Private cloud might be one of the best things to ever happen to Business Service Management. Private cloud inherently requires the company to be more focused on the needs of the business side of the organization, which leads directly to aligning IT performance with the business needs. Because of this, the move to private cloud is driving Business Service Management in many organizations.

Private cloud refers to enterprises turning their own internal IT into a cloud – not just a shared resource provided by virtualization but also metered usage, a standardized service catalog, and a self-service portal. So private cloud is really about defining that interface between IT and the business. With private cloud, the business can interact with IT in a more transparent way.

Business Service Management and private cloud are inextricably linked. In order to offer IT as a service to the business, you cannot simply build the foundation of a private cloud. Defining the service catalog template, exposing those services to business, allowing them to choose appropriate service levels, and monitor and manage them to ensure they are meeting service-level targets – those are all critical functions of a private cloud, and they force you to think in terms of business services.

By requiring the process of developing a service catalog and developing standardized business services, private cloud forces you to justify why you have these components in your service catalog.
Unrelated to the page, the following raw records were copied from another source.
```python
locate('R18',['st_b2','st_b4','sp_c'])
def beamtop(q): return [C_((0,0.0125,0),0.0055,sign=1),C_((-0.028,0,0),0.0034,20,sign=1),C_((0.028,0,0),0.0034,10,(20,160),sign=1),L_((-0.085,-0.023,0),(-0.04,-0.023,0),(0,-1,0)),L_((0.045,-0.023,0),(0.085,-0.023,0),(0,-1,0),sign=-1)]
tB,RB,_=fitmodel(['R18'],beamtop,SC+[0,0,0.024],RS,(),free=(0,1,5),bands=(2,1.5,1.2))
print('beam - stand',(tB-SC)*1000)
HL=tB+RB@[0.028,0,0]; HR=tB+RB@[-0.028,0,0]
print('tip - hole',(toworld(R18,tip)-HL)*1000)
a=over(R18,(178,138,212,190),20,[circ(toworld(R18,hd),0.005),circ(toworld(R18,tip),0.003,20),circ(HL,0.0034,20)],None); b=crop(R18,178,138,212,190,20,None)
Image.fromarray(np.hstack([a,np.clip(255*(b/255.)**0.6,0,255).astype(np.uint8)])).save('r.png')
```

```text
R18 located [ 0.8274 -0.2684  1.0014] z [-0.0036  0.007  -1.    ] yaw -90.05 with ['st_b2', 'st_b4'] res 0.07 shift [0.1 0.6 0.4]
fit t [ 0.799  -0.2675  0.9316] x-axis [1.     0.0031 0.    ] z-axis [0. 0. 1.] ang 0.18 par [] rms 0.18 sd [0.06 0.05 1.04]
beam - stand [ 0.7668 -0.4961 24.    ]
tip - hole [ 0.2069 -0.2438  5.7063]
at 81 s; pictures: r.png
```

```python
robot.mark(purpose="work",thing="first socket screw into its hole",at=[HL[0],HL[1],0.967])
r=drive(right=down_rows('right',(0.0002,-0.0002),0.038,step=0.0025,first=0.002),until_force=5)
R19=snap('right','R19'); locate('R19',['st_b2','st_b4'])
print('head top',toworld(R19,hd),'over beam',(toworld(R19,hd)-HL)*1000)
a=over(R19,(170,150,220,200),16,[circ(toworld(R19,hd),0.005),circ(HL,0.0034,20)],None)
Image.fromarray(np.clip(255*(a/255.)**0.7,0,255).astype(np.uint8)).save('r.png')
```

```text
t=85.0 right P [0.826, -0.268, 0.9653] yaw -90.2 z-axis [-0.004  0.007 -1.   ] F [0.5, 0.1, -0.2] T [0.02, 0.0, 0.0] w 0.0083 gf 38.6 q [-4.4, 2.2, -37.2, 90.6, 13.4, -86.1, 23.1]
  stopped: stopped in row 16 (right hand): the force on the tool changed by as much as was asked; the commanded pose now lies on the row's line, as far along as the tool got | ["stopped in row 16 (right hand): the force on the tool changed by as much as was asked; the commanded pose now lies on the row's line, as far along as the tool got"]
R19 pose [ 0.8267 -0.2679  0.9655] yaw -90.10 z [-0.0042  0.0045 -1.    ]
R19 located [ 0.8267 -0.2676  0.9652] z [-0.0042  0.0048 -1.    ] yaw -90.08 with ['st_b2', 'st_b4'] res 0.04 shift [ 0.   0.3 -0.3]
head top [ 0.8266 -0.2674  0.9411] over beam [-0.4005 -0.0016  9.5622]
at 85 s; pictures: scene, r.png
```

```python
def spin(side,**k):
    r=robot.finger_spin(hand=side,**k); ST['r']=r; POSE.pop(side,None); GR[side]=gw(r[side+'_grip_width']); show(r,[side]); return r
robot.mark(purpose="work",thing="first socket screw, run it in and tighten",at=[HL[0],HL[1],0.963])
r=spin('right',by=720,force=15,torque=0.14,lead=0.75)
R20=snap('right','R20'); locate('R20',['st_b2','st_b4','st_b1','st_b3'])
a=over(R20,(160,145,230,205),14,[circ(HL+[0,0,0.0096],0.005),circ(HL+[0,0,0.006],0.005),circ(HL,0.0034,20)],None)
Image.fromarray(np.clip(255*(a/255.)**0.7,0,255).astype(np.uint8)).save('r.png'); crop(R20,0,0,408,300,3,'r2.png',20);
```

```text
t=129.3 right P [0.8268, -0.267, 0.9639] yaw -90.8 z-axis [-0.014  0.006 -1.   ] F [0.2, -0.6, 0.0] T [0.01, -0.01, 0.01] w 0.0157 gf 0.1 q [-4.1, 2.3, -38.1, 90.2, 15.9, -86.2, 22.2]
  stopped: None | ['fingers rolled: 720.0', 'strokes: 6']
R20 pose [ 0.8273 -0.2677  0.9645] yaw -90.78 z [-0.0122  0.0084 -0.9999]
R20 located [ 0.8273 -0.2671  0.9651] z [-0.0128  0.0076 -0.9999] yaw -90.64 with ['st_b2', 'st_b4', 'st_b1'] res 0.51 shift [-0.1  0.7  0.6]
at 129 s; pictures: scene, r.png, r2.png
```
You need to meter private cloud usage because you need to be able to charge people for what they use. So you need to assign a cost to those business services, and that cost must have a business justification associated with it. Consequently, private cloud helps you justify why you operate certain services in IT, and this helps IT align itself to the business – making sure the services are bringing value to the business, not created just for creations sake.

There has been a hump to get over with virtualization. We have seen companies that have virtualized 20-30% of their workloads and then stopped. It is not because they decided not to go further, it is because they have done the easy 20-30%, the non-mission critical applications. Now they are struggling to virtualize the mission-critical applications that they run their businesses on. And that has been a huge challenge, because virtualization itself doesn't get the job done. You need end-to-end Business Service Management to monitor, manage and control those applications.

You need strong monitoring in the cloud, strong measurement and strong SLAs, otherwise the business responsible for running that mission-critical application will never allow it to be virtualized. Private cloud is adding all of those extra IT service management capabilities that are necessary to make it viable to put mission-critical applications in the cloud.

About Benjamin Grubin

Benjamin Grubin is the Director of Data Center Management at Novell, responsible for the strategic direction and product portfolio that addresses data center infrastructure, cloud computing, and intelligent workload management worldwide. During the past 15 years he has served in a number of roles including engineering, consulting, and marketing.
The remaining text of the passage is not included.